キャプテン・マーベル(2019年製作の映画)
3.9
 女は今日も悪夢で目覚める。その夢はとても断片的で、夢の中には彼女が出て来るが、はっきりとしたことは思い出せない。夢の中で彼女は口から青い血を吐いていた。クリー人のエリート特殊部隊"スターフォース"に所属するヴァース(ブリー・ラーソン)は、混濁した不安の解決をメンターに求める。師匠で"スターフォース"のリーダーでもあるヨン・ロッグ(ジュード・ロウ)に教えを乞う。漂流者たる主人公は、ひたすらミッションの中に生きる実直な姿が魅力だが、驚異的な変身能力を持つスクラルの罠に絡め取られる。当初は銀河系宇宙の覇権争いのようにも見えた曖昧な展開だったが、彼女がレンタル・ビデオ店ブロック・バスターに落下したところから、物語は俄然面白くなり始める。時は1990年代、C-53こと「地球」では、異星人の襲来を『S.H.I.E.L.D.』エージェントのニック・フューリー(サミュエル・L・ジャクソン)と新人エージェントのフィル・コールソン(クラーク・グレッグ)が彼女の様子を見に来る。今から25年前、まだ髪が黒々としたフューリーは、左目にアイ・パッチをしていない。久々に登場したフィル・コールソンの姿が嬉しい。
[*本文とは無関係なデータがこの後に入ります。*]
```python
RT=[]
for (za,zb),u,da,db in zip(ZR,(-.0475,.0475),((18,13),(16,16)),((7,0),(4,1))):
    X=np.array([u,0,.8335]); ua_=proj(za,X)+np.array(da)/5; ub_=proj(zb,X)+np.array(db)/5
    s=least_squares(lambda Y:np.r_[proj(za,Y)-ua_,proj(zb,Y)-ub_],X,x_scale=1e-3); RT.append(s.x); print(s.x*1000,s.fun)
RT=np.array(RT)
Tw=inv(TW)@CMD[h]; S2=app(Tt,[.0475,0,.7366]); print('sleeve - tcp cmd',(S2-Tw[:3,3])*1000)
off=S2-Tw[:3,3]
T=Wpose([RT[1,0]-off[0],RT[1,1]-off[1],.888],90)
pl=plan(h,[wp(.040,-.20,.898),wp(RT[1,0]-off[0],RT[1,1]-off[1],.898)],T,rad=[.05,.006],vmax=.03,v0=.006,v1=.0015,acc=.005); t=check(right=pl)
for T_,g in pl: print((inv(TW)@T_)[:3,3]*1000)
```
 既に『アベンジャーズ/インフィニティ・ウォー』 でその存在を匂わされていたキャプテン・マーベルは、MCU史上、単独で初めての女性ヒロインであり、初めての女性監督の作品でもある。グランジ・ファッション、ナイン・インチ・ネイルズのチビT、しばしば断線するISDN回線。出自をはじめとした一切の記憶を奪われたヒロインは、90年代の音楽やファッション、インターネットを尋ね歩く。やがてルイジアナに到着した彼女たちは、ローソン博士を知るマリア・ランボー(ラシャーナ・リンチ)と接触する。ニック・フューリー〜マリア・ランボー〜モニカ・ランボー(アキラ・アクバル)へと連なる白人×黒人のコンビは、90年代のバディ・ムービーのようで心地良い。ヴァースの自分探しの旅が完了した時、彼女はあっと驚くような素晴らしい力を手にする。バイナリー・パワーにガントレット、大気圏を自在に行き来するヘルメット。「より高く、より遠く、より速く」を信条とするスーパー・ヒロインは、フューリー以外の誰とも交わらずに、超然的な力を手にする。『アベンジャーズ/インフィニティ・ウォー』と『アベンジャーズ/エンドゲーム』の間に位置するあまりにも示唆的な序章である。